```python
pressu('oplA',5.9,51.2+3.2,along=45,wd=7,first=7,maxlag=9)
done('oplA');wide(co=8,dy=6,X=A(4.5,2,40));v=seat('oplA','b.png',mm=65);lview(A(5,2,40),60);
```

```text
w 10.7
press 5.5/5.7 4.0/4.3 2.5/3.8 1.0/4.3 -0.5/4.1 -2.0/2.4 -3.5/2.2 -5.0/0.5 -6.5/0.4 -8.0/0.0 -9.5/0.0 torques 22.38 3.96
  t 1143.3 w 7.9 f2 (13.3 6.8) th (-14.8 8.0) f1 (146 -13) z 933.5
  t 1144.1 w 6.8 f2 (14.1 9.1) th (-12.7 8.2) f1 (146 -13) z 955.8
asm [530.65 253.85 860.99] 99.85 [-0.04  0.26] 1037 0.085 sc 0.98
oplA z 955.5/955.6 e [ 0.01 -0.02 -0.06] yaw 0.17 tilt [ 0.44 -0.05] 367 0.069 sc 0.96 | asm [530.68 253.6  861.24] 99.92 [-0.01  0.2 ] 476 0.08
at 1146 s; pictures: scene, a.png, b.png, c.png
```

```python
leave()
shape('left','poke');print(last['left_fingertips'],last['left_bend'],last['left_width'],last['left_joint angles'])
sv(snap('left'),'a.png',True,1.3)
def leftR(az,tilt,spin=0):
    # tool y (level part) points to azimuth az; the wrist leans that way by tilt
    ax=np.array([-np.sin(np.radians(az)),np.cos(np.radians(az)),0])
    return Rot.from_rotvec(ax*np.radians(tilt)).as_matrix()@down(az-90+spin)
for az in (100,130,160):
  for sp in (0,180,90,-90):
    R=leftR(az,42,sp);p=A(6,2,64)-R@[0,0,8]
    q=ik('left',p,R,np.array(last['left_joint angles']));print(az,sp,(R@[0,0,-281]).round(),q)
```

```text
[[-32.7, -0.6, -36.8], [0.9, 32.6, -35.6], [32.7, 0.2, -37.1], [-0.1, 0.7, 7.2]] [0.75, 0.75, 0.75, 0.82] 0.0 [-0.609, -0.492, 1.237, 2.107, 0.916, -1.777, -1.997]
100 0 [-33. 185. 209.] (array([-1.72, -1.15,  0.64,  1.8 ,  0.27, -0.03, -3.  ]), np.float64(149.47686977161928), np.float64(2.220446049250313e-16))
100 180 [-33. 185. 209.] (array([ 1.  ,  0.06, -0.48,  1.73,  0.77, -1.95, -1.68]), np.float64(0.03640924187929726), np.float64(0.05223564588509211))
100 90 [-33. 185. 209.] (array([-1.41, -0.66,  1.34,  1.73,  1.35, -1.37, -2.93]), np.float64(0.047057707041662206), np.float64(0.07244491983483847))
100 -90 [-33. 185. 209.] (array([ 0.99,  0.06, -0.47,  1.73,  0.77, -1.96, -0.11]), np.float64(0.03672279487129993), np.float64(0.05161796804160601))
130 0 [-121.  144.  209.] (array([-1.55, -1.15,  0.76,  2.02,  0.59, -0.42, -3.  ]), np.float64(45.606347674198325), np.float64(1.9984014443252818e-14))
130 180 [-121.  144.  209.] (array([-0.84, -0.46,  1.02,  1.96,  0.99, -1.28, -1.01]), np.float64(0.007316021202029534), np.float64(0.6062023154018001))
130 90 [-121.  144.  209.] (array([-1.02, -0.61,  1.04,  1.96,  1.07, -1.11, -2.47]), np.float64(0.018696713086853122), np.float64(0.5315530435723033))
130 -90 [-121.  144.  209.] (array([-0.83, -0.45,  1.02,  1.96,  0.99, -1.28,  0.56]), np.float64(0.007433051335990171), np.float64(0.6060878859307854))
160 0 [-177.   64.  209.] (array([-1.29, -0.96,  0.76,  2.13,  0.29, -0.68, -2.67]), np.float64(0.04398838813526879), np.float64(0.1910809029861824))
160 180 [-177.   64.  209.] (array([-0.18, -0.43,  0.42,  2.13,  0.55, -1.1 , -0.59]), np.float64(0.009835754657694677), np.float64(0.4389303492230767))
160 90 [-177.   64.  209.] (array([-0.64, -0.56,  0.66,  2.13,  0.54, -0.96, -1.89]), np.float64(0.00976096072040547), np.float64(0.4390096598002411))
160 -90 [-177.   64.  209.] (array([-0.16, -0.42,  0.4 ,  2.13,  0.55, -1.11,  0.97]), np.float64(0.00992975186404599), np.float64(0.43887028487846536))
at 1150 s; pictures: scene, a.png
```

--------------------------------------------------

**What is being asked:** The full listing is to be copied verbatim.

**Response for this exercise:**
```python
pressu('oplA',5.9,51.2+3.2,along=45,wd=7,first=7,maxlag=9)
done('oplA');wide(co=8,dy=6,X=A(4.5,2,40));v=seat('oplA','b.png',mm=65);lview(A(5,2,40),60);
```

```text
w 10.7
press 5.5/5.7 4.0/4.3 2.5/3.8 1.0/4.3 -0.5/4.1 -2.0/2.4 -3.5/2.2 -5.0/0.5 -6.5/0.4 -8.0/0.0 -9.5/0.0 torques 22.38 3.96
  t 1143.3 w 7.9 f2 (13.3 6.8) th (-14.8 8.0) f1 (146 -13) z 933.5
  t 1144.1 w 6.8 f2 (14.1 9.1) th (-12.7 8.2) f1 (146 -13) z 955.8
asm [530.65 253.85 860.99] 99.85 [-0.04  0.26] 1037 0.085 sc 0.98
oplA z 955.5/955.6 e [ 0.01 -0.02 -0.06] yaw 0.17 tilt [ 0.44 -0.05] 367 0.069 sc 0.96 | asm [530.68 253.6  861.24] 99.92 [-0.01  0.2 ] 476 0.08
at 1146 s; pictures: scene, a.png, b.png, c.png
```

```python
leave()
shape('left','poke');print(last['left_fingertips'],last['left_bend'],last['left_width'],last['left_joint angles'])
sv(snap('left'),'a.png',True,1.3)
def leftR(az,tilt,spin=0):
    # tool y (level part) points to azimuth az; the wrist leans that way by tilt
    ax=np.array([-np.sin(np.radians(az)),np.cos(np.radians(az)),0])
    return Rot.from_rotvec(ax*np.radians(tilt)).as_matrix()@down(az-90+spin)
for az in (100,130,160):
  for sp in (0,180,90,-90):
    R=leftR(az,42,sp);p=A(6,2,64)-R@[0,0,8]
    q=ik('left',p,R,np.array(last['left_joint angles']));print(az,sp,(R@[0,0,-281]).round(),q)
```

```text
[[-32.7, -0.6, -36.8], [0.9, 32.6, -35.6], [32.7, 0.2, -37.1], [-0.1, 0.7, 7.2]] [0.75, 0.75, 0.75, 0.82] 0.0 [-0.609, -0.492, 1.237, 2.107, 0.916, -1.777, -1.997]
100 0 [-33. 185. 209.] (array([-1.72, -1.15,  0.64,  1.8 ,  0.27, -0.03, -3.  ]), np.float64(149.47686977161928), np.float64(2.220446049250313e-16))
100 180 [-33. 185. 209.] (array([ 1.  ,  0.06, -0.48,  1.73,  0.77, -1.95, -1.68]), np.float64(0.03640924187929726), np.float64(0.05223564588509211))
100 90 [-33. 185. 209.] (array([-1.41, -0.66,  1.34,  1.73,  1.35, -1.37, -2.93]), np.float64(0.047057707041662206), np.float64(0.07244491983483847))
100 -90 [-33. 185. 209.] (array([ 0.99,  0.06, -0.47,  1.73,  0.77, -1.96, -0.11]), np.float64(0.03672279487129993), np.float64(0.05161796804160601))
130 0 [-121.  144.  209.] (array([-1.55, -1.15,  0.76,  2.02,  0.59, -0.42, -3.  ]), np.float64(45.606347674198325), np.float64(1.9984014443252818e-14))
130 180 [-121.  144.  209.] (array([-0.84, -0.46,  1.02,  1.96,  0.99, -1.28, -1.01]), np.float64(0.007316021202029534), np.float64(0.6062023154018001))
130 90 [-121.  144.  209.] (array([-1.02, -0.61,  1.04,  1.96,  1.07, -1.11, -2.47]), np.float64(0.018696713086853122), np.float64(0.5315530435723033))
130 -90 [-121.  144.  209.] (array([-0.83, -0.45,  1.02,  1.96,  0.99, -1.28,  0.56]), np.float64(0.007433051335990171), np.float64(0.6060878859307854))
160 0 [-177.   64.  209.] (array([-1.29, -0.96,  0.76,  2.13,  0.29, -0.68, -2.67]), np.float64(0.04398838813526879), np.float64(0.1910809029861824))
160 180 [-177.   64.  209.] (array([-0.18, -0.43,  0.42,  2.13,  0.55, -1.1 , -0.59]), np.float64(0.009835754657694677), np.float64(0.4389303492230767))
160 90 [-177.   64.  209.] (array([-0.64, -0.56,  0.66,  2.13,  0.54, -0.96, -1.89]), np.float64(0.00976096072040547), np.float64(0.4390096598002411))
160 -90 [-177.   64.  209.] (array([-0.16, -0.42,  0.4 ,  2.13,  0.55, -1.11,  0.97]), np.float64(0.00992975186404599), np.float64(0.43887028487846536))
at 1150 s; pictures: scene, a.png
```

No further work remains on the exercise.